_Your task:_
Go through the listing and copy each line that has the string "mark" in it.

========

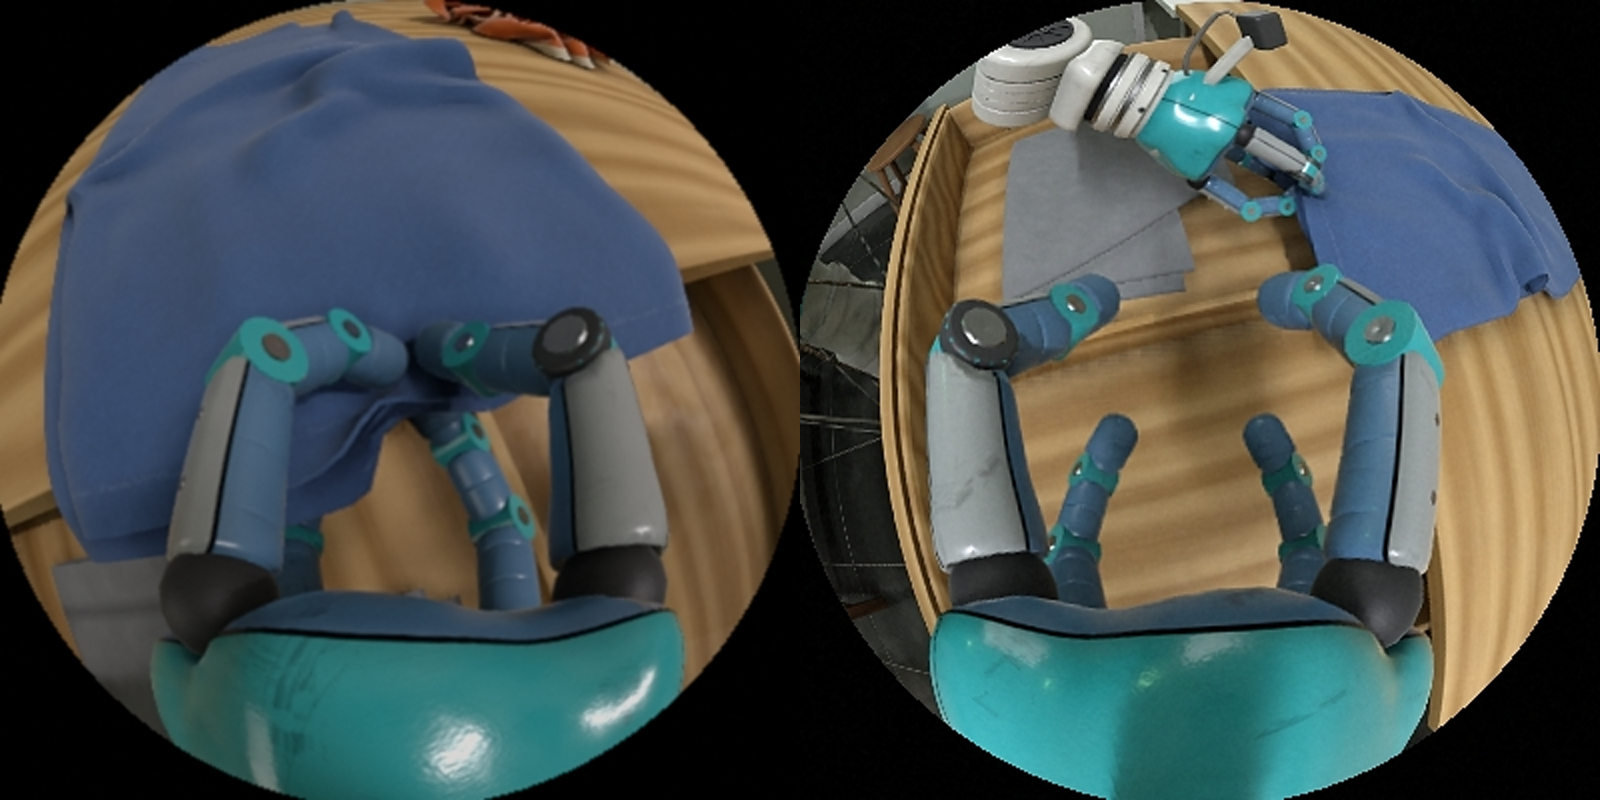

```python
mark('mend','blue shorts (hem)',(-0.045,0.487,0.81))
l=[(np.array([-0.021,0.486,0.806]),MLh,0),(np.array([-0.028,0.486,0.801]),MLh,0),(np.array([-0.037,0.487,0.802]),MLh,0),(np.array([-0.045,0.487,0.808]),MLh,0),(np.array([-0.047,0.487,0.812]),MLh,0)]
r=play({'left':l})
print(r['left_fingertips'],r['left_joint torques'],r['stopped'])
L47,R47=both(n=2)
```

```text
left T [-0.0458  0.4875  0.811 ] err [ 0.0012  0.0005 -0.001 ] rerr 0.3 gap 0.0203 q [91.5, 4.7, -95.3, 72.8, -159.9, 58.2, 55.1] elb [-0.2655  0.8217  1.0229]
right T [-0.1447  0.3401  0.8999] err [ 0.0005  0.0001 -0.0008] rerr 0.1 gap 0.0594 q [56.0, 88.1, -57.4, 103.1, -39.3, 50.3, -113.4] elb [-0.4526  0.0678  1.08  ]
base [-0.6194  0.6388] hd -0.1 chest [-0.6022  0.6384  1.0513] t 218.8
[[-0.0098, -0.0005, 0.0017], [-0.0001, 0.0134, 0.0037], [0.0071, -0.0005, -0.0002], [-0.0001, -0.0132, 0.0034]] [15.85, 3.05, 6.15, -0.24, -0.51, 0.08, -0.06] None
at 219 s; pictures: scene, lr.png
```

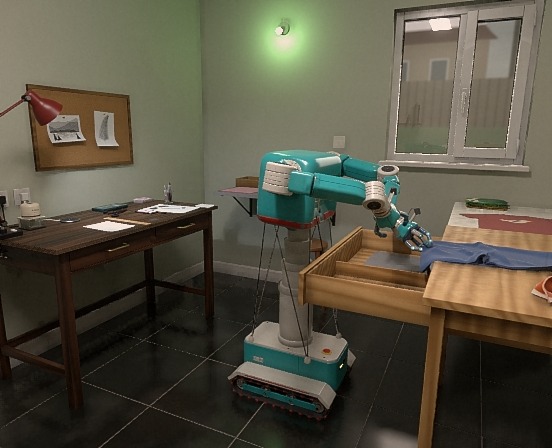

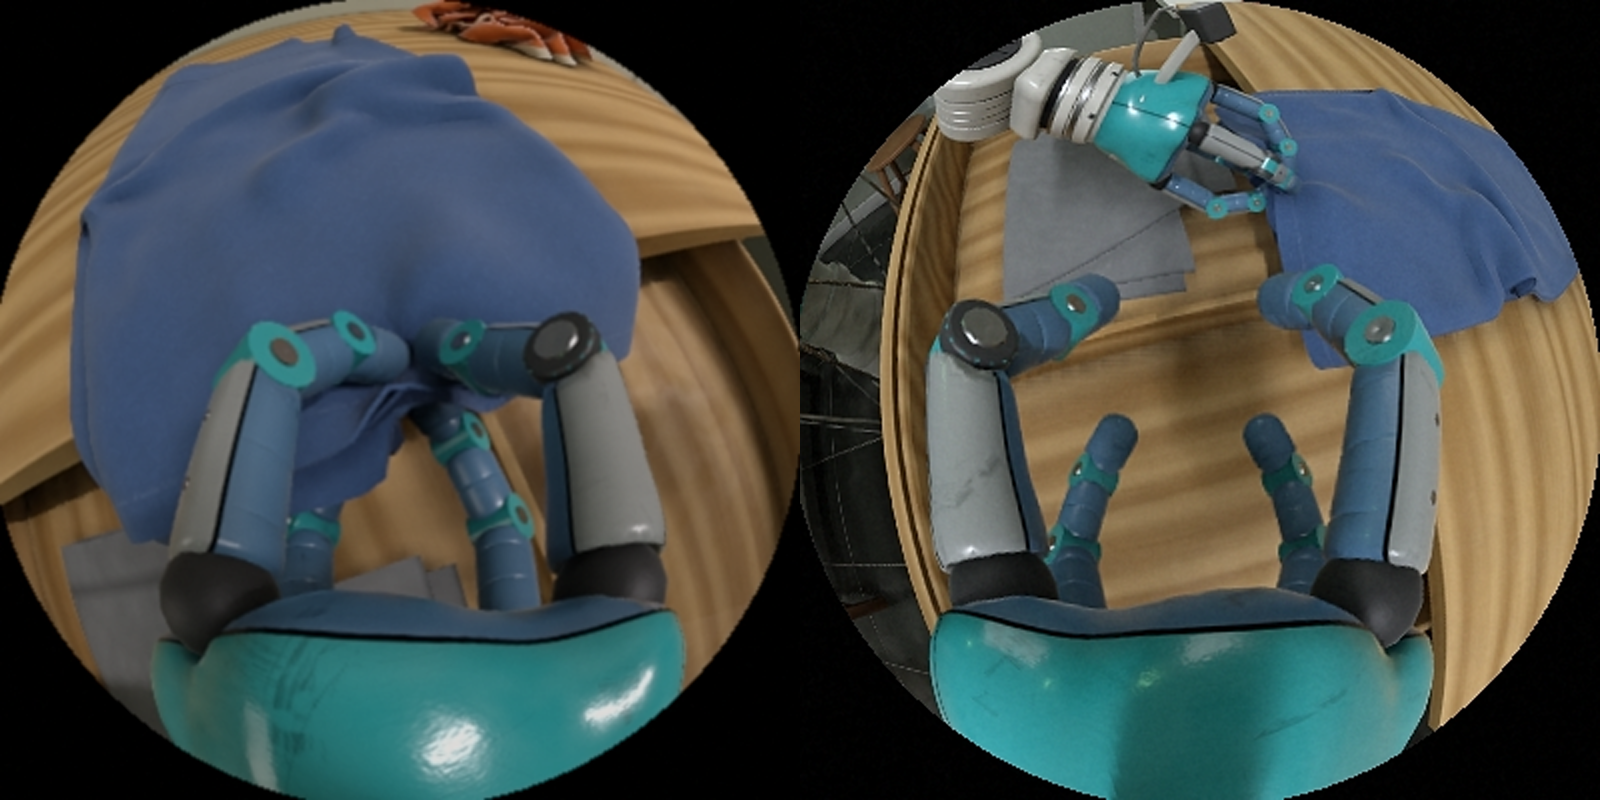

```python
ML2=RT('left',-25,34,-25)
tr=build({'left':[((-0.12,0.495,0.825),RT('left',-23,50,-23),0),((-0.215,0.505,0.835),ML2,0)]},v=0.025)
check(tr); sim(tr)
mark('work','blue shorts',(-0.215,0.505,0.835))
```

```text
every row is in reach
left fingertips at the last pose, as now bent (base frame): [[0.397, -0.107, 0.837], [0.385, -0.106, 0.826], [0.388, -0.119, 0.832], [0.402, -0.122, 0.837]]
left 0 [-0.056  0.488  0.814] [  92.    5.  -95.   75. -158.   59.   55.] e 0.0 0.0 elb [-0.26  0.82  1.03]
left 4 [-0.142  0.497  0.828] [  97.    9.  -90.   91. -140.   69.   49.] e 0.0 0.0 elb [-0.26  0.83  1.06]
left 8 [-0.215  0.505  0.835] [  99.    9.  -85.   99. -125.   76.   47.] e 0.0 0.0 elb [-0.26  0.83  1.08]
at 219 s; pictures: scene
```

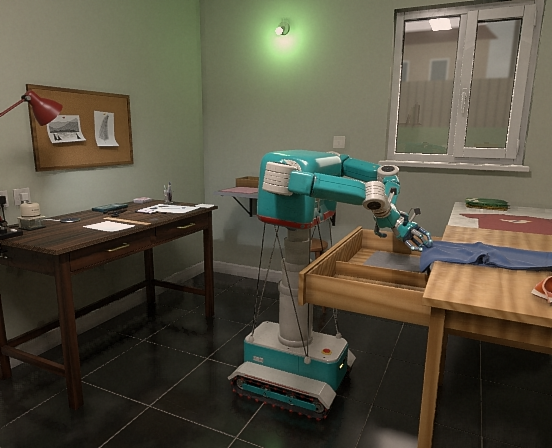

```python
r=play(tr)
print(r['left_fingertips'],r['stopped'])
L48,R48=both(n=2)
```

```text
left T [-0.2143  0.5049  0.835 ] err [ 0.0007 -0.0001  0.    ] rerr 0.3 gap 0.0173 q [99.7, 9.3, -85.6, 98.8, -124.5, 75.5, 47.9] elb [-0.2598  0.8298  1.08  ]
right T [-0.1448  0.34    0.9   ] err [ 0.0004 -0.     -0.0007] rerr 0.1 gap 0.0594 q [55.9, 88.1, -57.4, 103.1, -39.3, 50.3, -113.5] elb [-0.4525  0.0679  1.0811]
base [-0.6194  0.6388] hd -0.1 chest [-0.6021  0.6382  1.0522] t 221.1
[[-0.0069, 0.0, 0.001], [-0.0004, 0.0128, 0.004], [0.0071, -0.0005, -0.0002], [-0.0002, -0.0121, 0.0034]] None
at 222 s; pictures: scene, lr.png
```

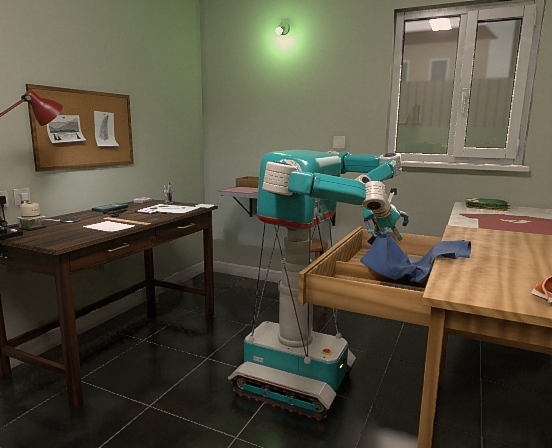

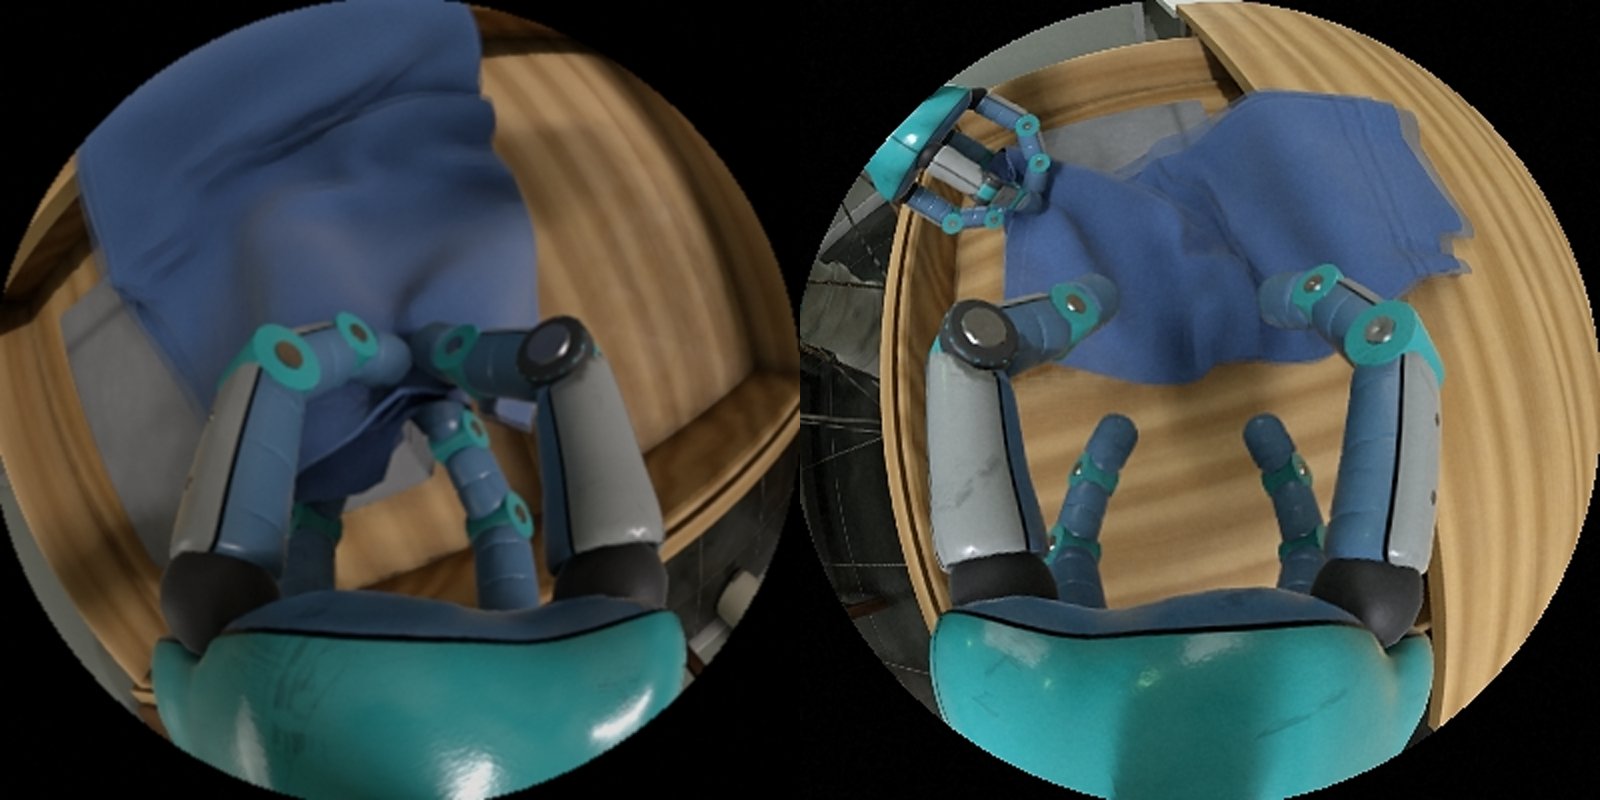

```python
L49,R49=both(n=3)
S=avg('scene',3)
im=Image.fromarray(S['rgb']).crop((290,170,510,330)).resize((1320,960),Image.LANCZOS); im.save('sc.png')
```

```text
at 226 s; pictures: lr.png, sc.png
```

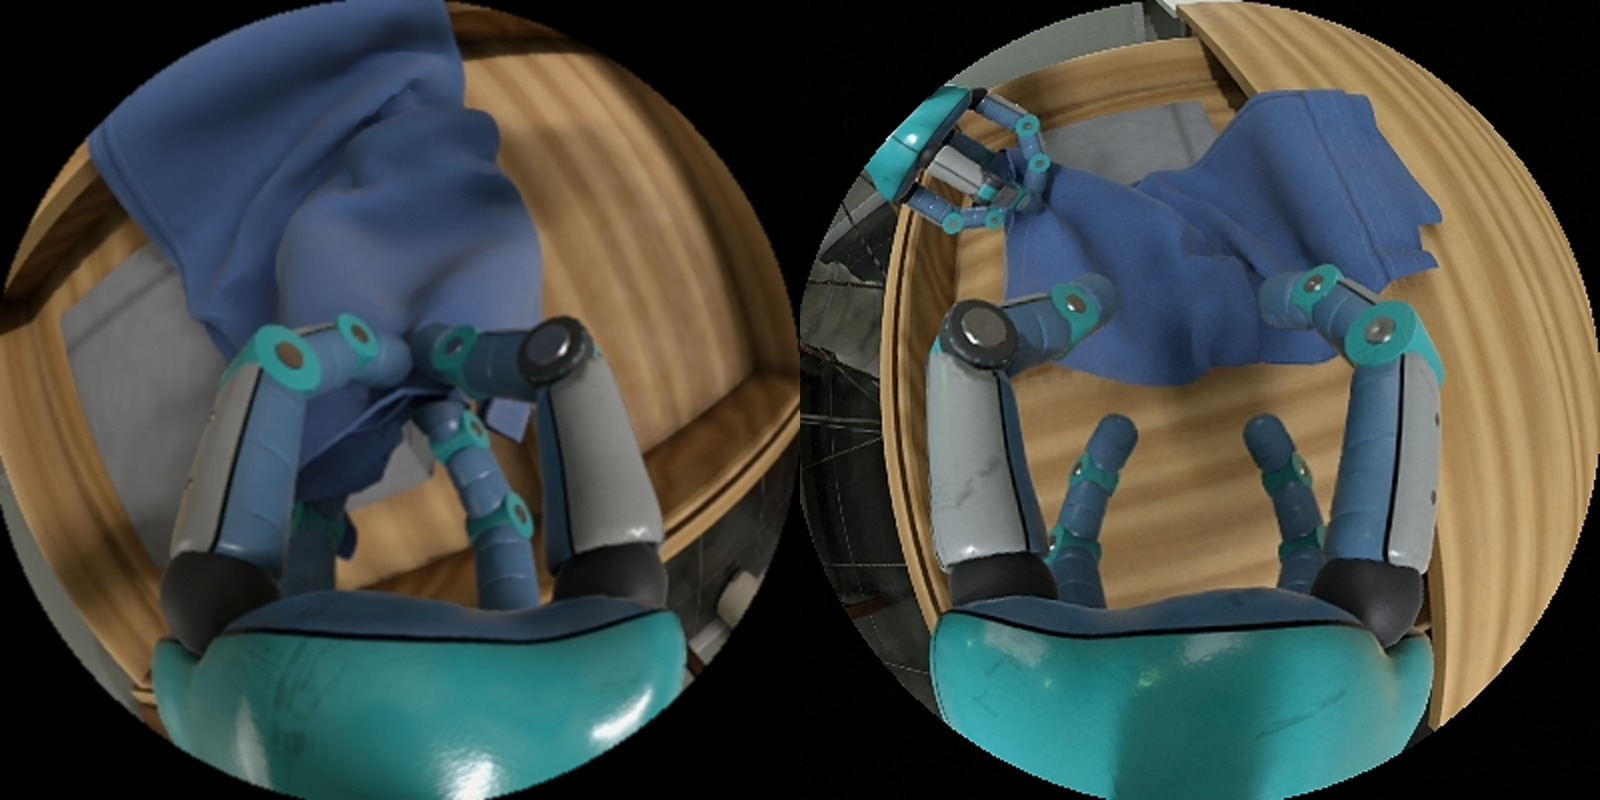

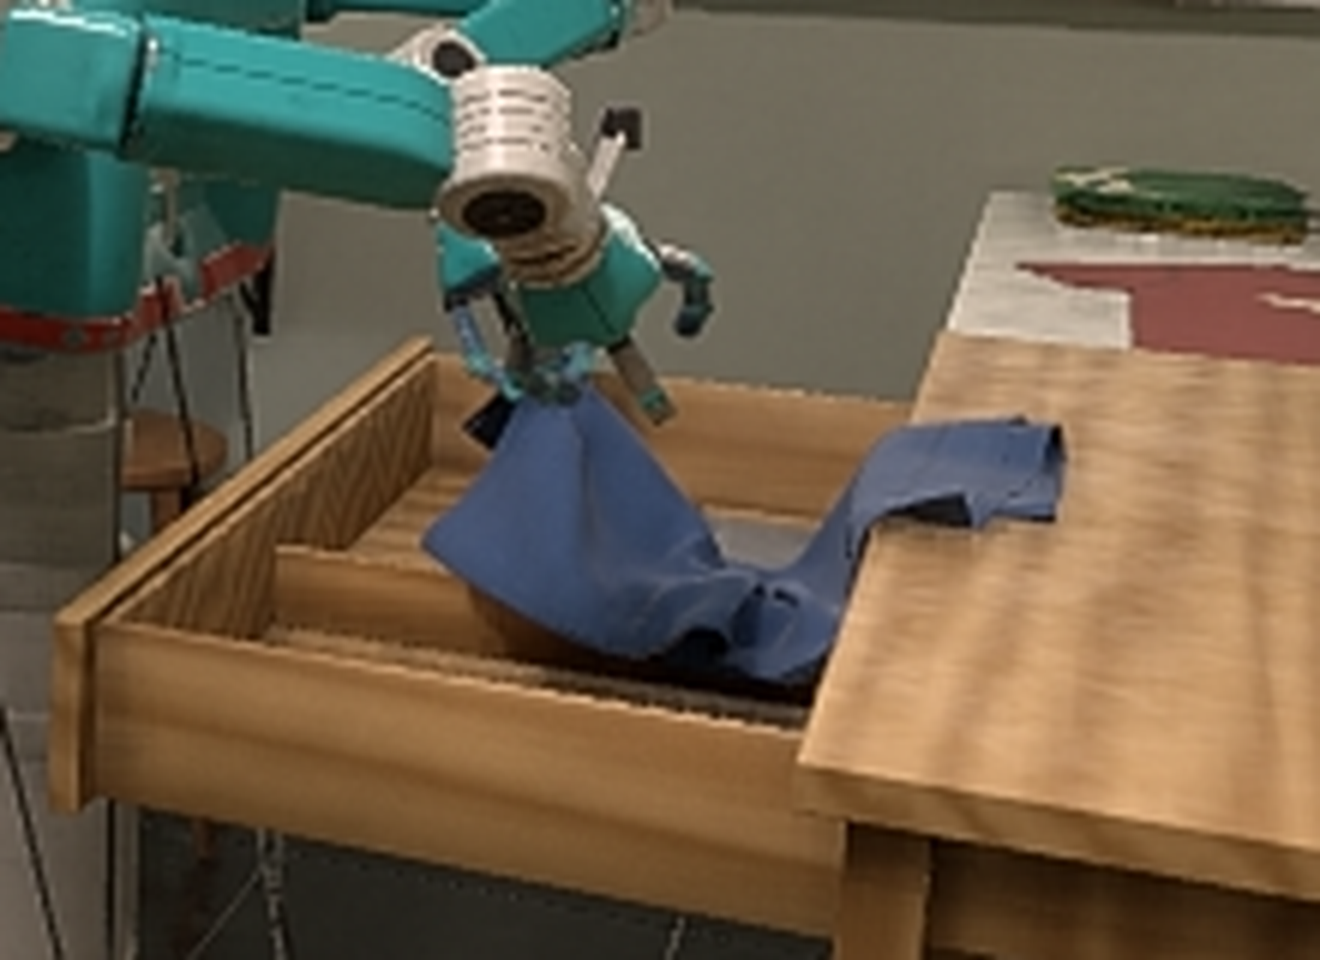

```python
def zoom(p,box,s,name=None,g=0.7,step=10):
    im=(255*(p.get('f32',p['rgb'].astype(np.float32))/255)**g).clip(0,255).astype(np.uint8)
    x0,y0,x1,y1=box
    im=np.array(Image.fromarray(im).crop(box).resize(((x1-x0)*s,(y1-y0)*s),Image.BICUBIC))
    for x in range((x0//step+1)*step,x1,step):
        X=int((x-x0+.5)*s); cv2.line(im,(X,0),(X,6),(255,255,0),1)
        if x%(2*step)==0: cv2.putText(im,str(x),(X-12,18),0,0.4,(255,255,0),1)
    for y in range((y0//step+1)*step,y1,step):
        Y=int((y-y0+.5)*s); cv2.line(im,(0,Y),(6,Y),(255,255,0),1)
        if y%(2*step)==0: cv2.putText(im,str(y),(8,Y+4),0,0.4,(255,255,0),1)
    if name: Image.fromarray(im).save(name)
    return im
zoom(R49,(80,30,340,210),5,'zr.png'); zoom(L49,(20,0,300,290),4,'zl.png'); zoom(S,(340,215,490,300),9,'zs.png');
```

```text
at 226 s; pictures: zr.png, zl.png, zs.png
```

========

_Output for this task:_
mark('mend','blue shorts (hem)',(-0.045,0.487,0.81))
mark('work','blue shorts',(-0.215,0.505,0.835))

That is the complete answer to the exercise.